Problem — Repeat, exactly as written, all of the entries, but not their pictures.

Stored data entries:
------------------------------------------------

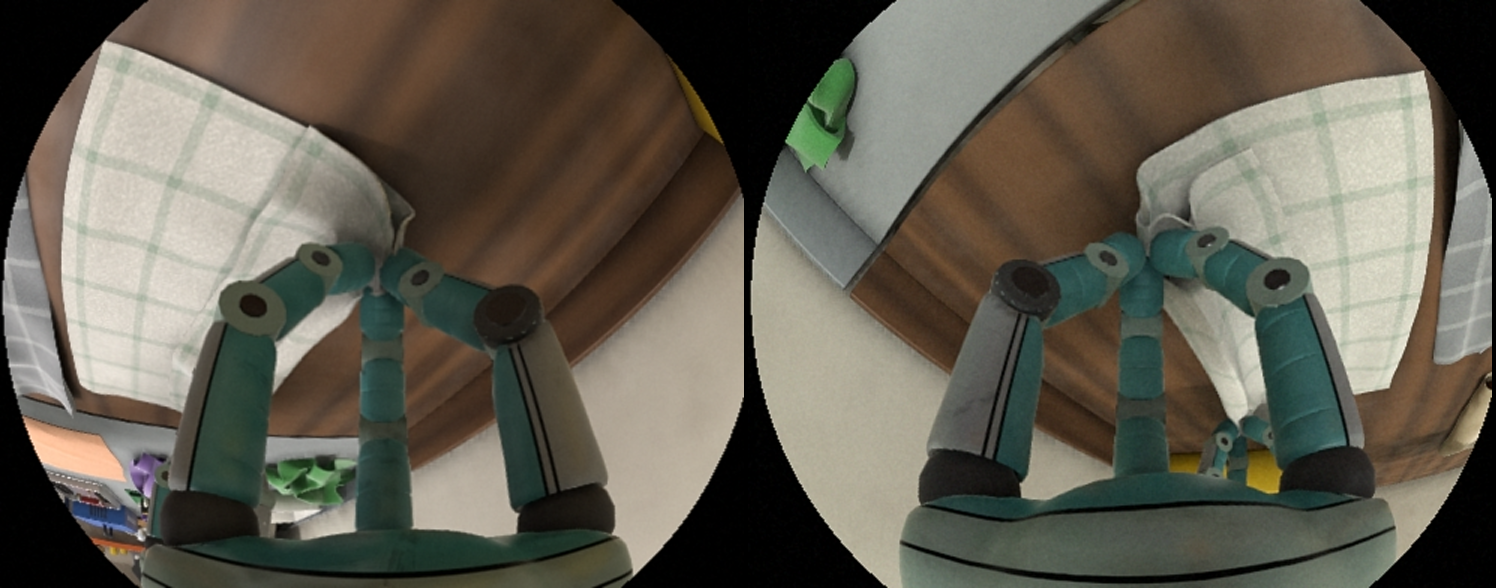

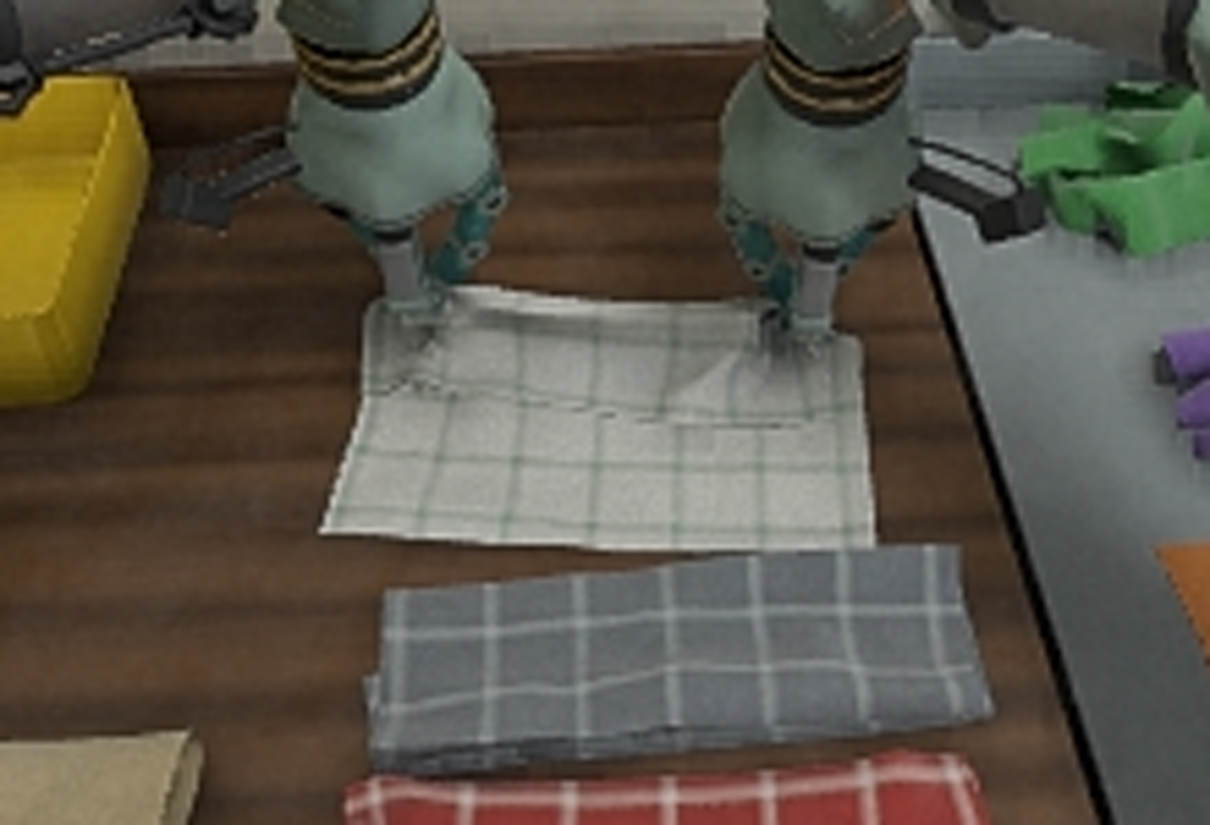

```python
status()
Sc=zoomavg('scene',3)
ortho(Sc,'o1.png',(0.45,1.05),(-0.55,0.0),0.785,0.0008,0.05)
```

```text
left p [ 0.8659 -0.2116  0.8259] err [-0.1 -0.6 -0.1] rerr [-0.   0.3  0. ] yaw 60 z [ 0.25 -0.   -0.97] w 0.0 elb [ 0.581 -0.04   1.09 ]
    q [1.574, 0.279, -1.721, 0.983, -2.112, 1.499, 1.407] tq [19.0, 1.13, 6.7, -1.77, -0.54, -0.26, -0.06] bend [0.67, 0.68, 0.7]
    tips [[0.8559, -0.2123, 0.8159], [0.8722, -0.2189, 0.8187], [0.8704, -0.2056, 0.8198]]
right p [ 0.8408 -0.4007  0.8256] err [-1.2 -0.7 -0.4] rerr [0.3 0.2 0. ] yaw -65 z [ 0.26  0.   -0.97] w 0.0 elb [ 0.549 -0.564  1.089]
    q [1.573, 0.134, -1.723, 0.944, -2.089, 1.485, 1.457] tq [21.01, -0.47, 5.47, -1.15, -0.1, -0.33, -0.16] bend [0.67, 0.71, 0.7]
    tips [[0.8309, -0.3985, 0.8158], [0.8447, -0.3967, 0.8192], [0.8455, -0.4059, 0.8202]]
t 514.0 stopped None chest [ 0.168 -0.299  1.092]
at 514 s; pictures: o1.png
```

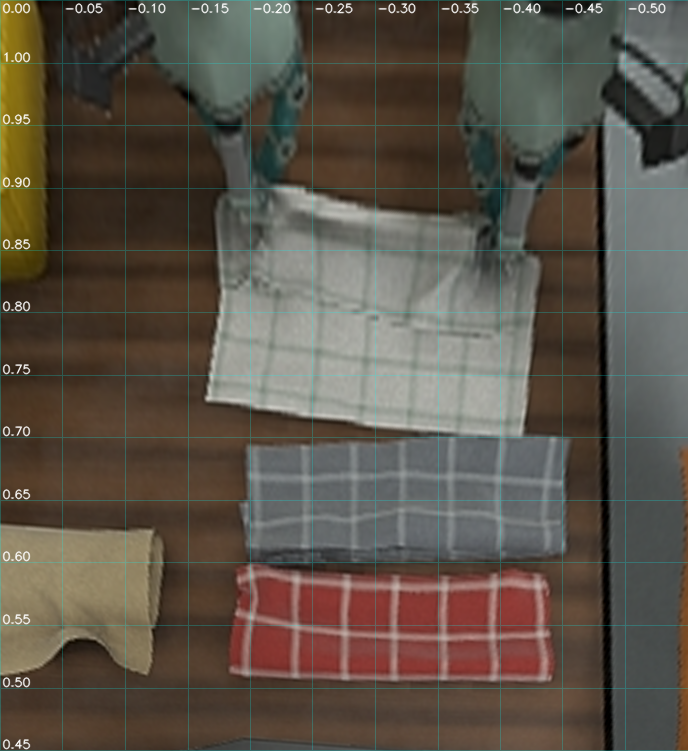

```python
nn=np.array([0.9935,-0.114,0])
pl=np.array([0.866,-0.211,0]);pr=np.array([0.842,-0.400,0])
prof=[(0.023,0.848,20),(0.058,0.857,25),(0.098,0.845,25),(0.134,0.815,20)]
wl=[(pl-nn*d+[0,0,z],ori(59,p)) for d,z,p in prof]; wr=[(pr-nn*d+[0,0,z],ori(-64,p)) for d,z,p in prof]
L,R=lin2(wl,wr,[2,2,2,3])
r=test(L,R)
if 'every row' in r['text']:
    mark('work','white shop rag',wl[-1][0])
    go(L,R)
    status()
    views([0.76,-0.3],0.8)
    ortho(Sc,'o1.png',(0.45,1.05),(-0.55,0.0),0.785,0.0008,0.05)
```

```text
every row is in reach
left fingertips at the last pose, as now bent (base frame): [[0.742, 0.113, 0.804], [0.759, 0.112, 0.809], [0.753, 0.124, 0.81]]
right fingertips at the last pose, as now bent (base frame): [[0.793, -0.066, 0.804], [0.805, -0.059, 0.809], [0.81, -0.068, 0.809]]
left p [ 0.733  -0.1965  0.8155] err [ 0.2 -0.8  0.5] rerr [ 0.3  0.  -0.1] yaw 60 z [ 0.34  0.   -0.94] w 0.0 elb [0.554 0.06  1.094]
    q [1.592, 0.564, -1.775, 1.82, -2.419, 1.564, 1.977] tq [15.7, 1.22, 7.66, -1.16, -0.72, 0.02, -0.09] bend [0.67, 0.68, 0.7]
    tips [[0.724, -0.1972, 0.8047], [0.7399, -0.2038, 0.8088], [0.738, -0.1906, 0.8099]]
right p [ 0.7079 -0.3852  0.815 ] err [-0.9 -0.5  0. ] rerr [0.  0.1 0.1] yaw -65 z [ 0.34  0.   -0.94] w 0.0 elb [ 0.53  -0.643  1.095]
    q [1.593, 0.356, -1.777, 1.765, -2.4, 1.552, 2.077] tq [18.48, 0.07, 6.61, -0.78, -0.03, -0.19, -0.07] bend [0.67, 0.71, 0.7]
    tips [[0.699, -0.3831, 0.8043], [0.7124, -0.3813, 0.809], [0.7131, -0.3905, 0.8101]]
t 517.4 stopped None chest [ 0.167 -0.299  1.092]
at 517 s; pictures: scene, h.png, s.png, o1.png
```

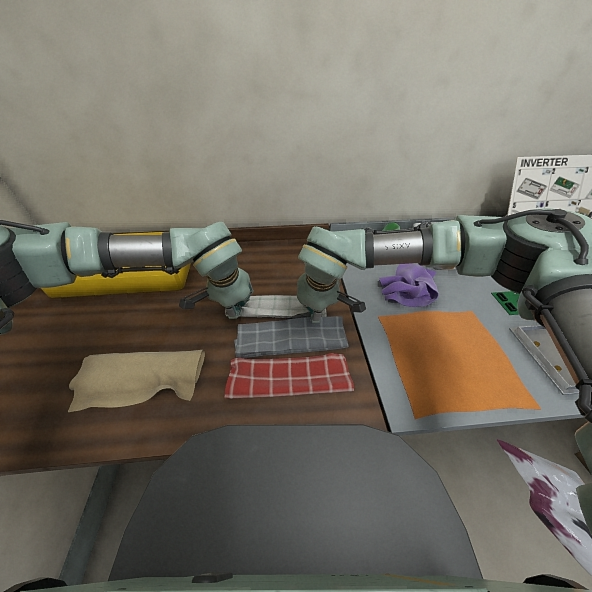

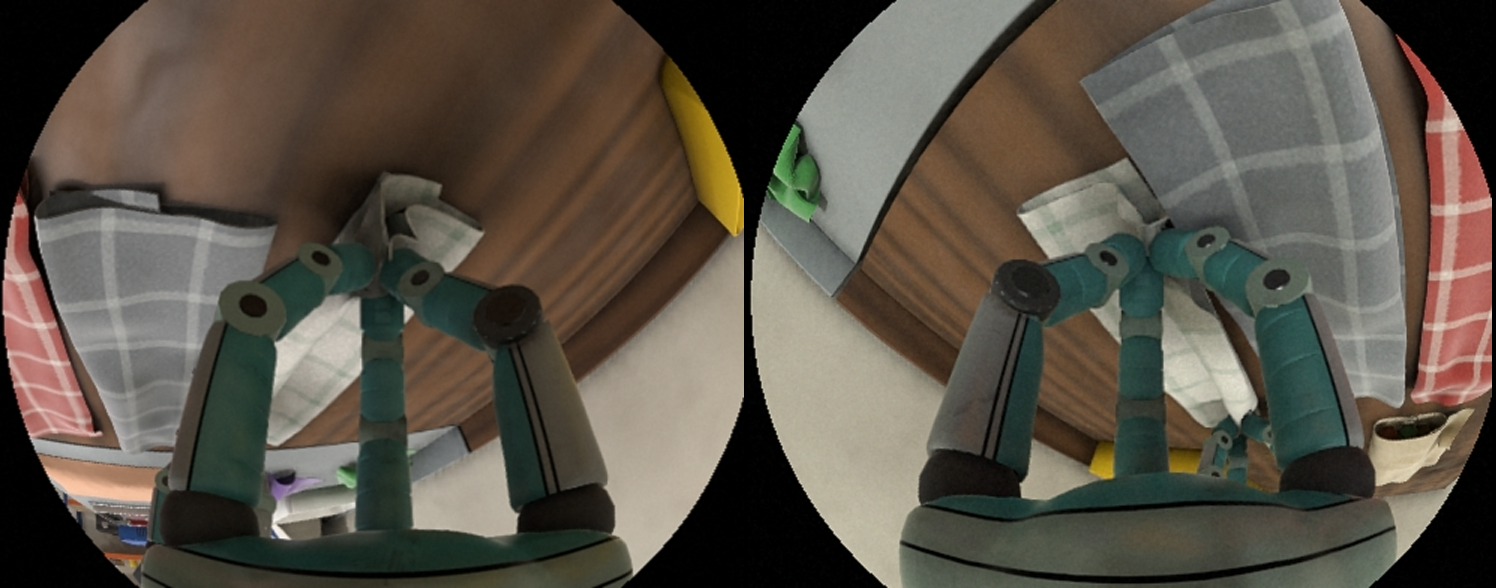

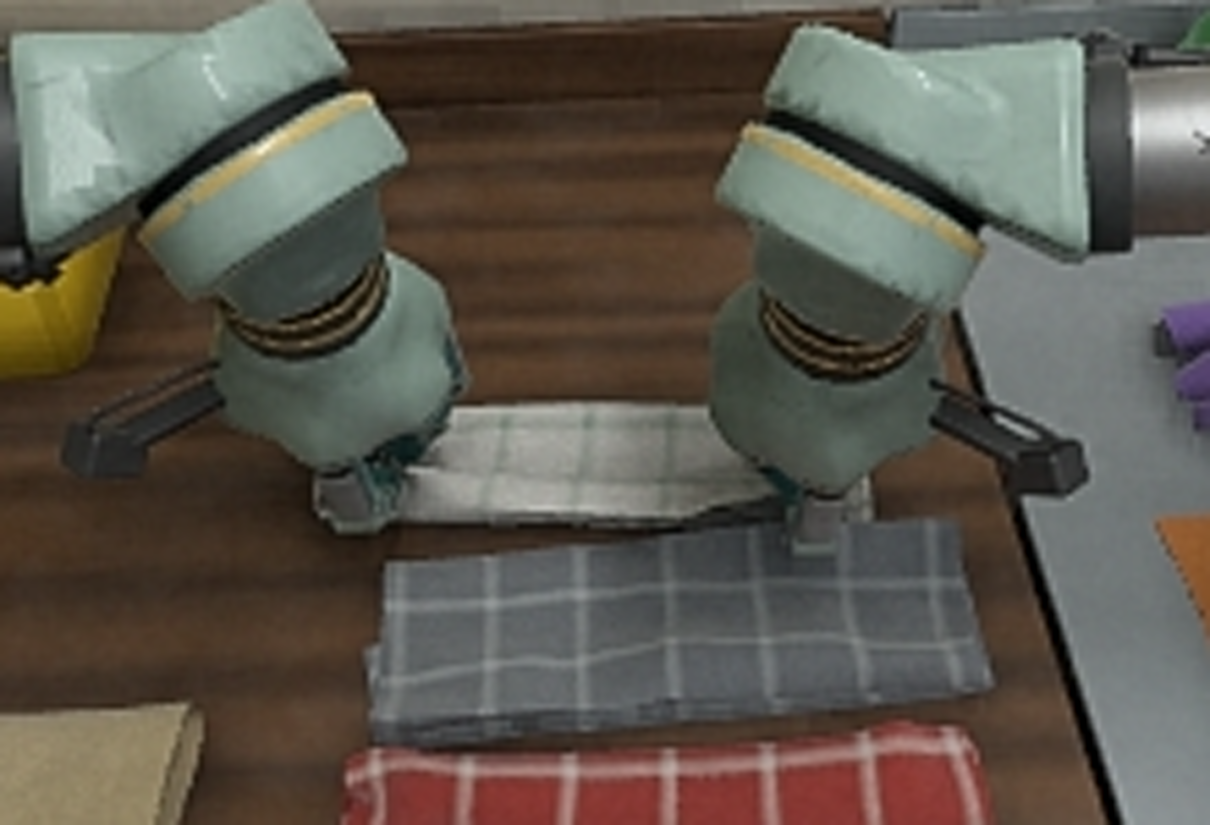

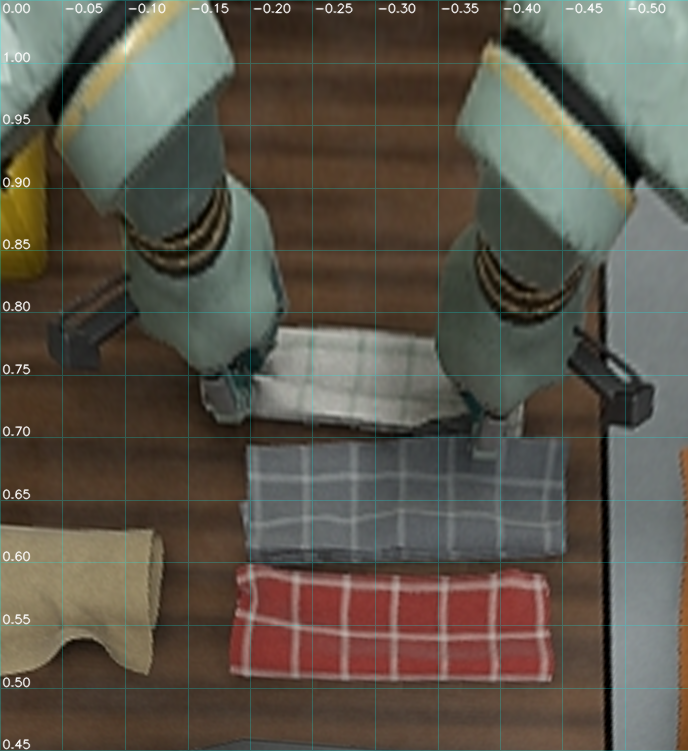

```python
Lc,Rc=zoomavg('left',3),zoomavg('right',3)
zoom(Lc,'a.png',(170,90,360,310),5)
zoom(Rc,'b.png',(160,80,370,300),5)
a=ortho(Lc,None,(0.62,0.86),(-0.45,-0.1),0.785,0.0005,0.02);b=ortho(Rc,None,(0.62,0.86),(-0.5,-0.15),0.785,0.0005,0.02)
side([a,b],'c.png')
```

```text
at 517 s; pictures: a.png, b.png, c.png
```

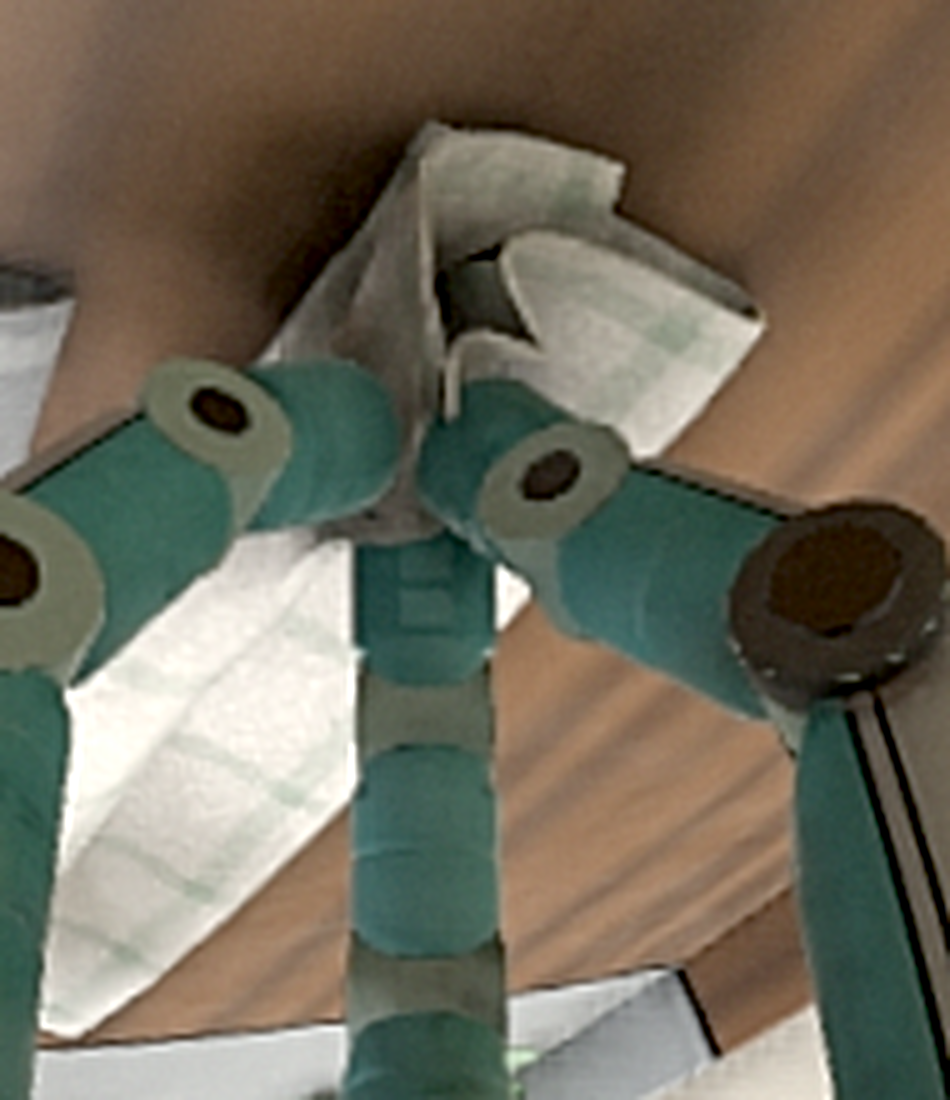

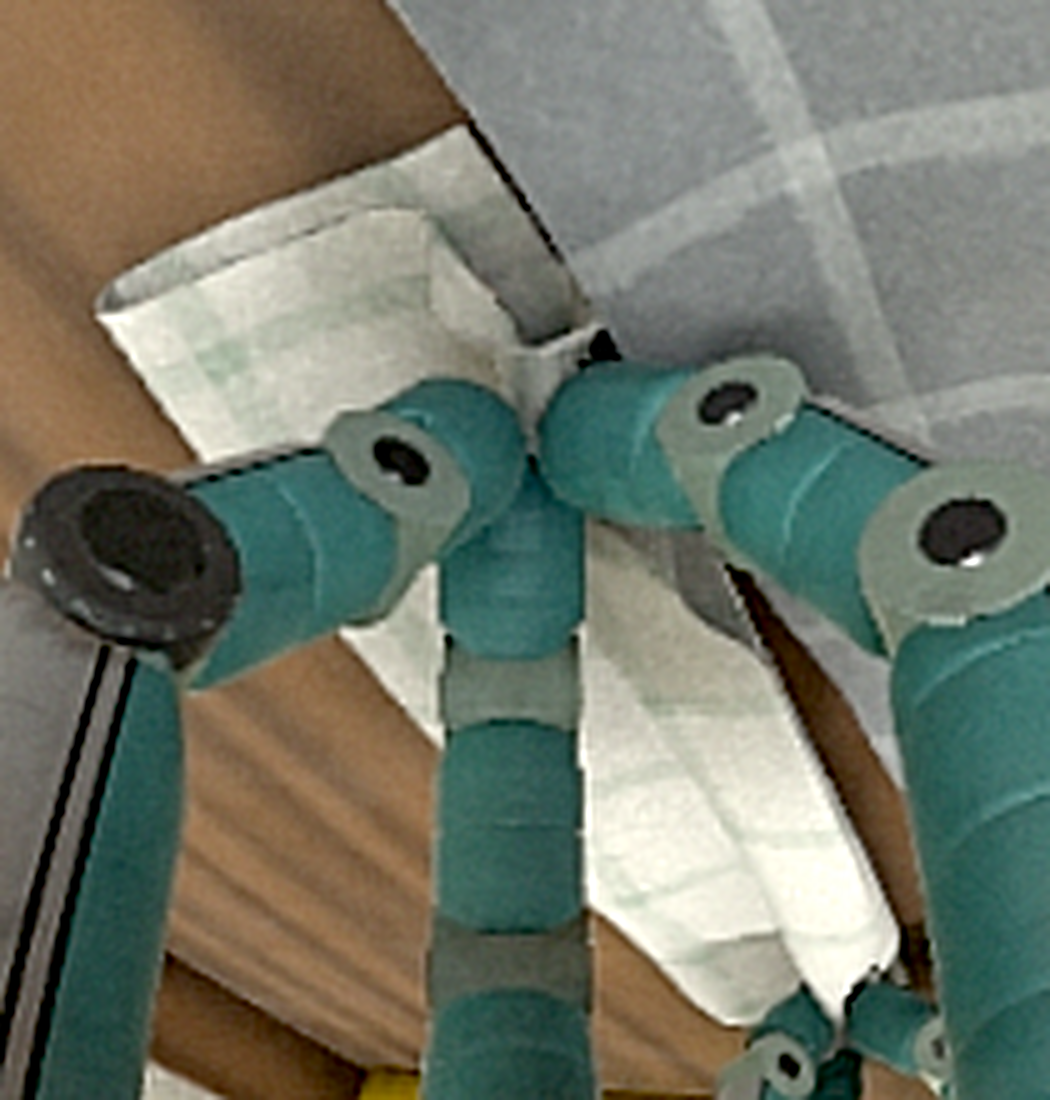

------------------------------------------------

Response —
```python
status()
Sc=zoomavg('scene',3)
ortho(Sc,'o1.png',(0.45,1.05),(-0.55,0.0),0.785,0.0008,0.05)
```

```text
left p [ 0.8659 -0.2116  0.8259] err [-0.1 -0.6 -0.1] rerr [-0.   0.3  0. ] yaw 60 z [ 0.25 -0.   -0.97] w 0.0 elb [ 0.581 -0.04   1.09 ]
    q [1.574, 0.279, -1.721, 0.983, -2.112, 1.499, 1.407] tq [19.0, 1.13, 6.7, -1.77, -0.54, -0.26, -0.06] bend [0.67, 0.68, 0.7]
    tips [[0.8559, -0.2123, 0.8159], [0.8722, -0.2189, 0.8187], [0.8704, -0.2056, 0.8198]]
right p [ 0.8408 -0.4007  0.8256] err [-1.2 -0.7 -0.4] rerr [0.3 0.2 0. ] yaw -65 z [ 0.26  0.   -0.97] w 0.0 elb [ 0.549 -0.564  1.089]
    q [1.573, 0.134, -1.723, 0.944, -2.089, 1.485, 1.457] tq [21.01, -0.47, 5.47, -1.15, -0.1, -0.33, -0.16] bend [0.67, 0.71, 0.7]
    tips [[0.8309, -0.3985, 0.8158], [0.8447, -0.3967, 0.8192], [0.8455, -0.4059, 0.8202]]
t 514.0 stopped None chest [ 0.168 -0.299  1.092]
at 514 s; pictures: o1.png
```


```python
nn=np.array([0.9935,-0.114,0])
pl=np.array([0.866,-0.211,0]);pr=np.array([0.842,-0.400,0])
prof=[(0.023,0.848,20),(0.058,0.857,25),(0.098,0.845,25),(0.134,0.815,20)]
wl=[(pl-nn*d+[0,0,z],ori(59,p)) for d,z,p in prof]; wr=[(pr-nn*d+[0,0,z],ori(-64,p)) for d,z,p in prof]
L,R=lin2(wl,wr,[2,2,2,3])
r=test(L,R)
if 'every row' in r['text']:
    mark('work','white shop rag',wl[-1][0])
    go(L,R)
    status()
    views([0.76,-0.3],0.8)
    ortho(Sc,'o1.png',(0.45,1.05),(-0.55,0.0),0.785,0.0008,0.05)
```

```text
every row is in reach
left fingertips at the last pose, as now bent (base frame): [[0.742, 0.113, 0.804], [0.759, 0.112, 0.809], [0.753, 0.124, 0.81]]
right fingertips at the last pose, as now bent (base frame): [[0.793, -0.066, 0.804], [0.805, -0.059, 0.809], [0.81, -0.068, 0.809]]
left p [ 0.733  -0.1965  0.8155] err [ 0.2 -0.8  0.5] rerr [ 0.3  0.  -0.1] yaw 60 z [ 0.34  0.   -0.94] w 0.0 elb [0.554 0.06  1.094]
    q [1.592, 0.564, -1.775, 1.82, -2.419, 1.564, 1.977] tq [15.7, 1.22, 7.66, -1.16, -0.72, 0.02, -0.09] bend [0.67, 0.68, 0.7]
    tips [[0.724, -0.1972, 0.8047], [0.7399, -0.2038, 0.8088], [0.738, -0.1906, 0.8099]]
right p [ 0.7079 -0.3852  0.815 ] err [-0.9 -0.5  0. ] rerr [0.  0.1 0.1] yaw -65 z [ 0.34  0.   -0.94] w 0.0 elb [ 0.53  -0.643  1.095]
    q [1.593, 0.356, -1.777, 1.765, -2.4, 1.552, 2.077] tq [18.48, 0.07, 6.61, -0.78, -0.03, -0.19, -0.07] bend [0.67, 0.71, 0.7]
    tips [[0.699, -0.3831, 0.8043], [0.7124, -0.3813, 0.809], [0.7131, -0.3905, 0.8101]]
t 517.4 stopped None chest [ 0.167 -0.299  1.092]
at 517 s; pictures: scene, h.png, s.png, o1.png
```





```python
Lc,Rc=zoomavg('left',3),zoomavg('right',3)
zoom(Lc,'a.png',(170,90,360,310),5)
zoom(Rc,'b.png',(160,80,370,300),5)
a=ortho(Lc,None,(0.62,0.86),(-0.45,-0.1),0.785,0.0005,0.02);b=ortho(Rc,None,(0.62,0.86),(-0.5,-0.15),0.785,0.0005,0.02)
side([a,b],'c.png')
```

```text
at 517 s; pictures: a.png, b.png, c.png
```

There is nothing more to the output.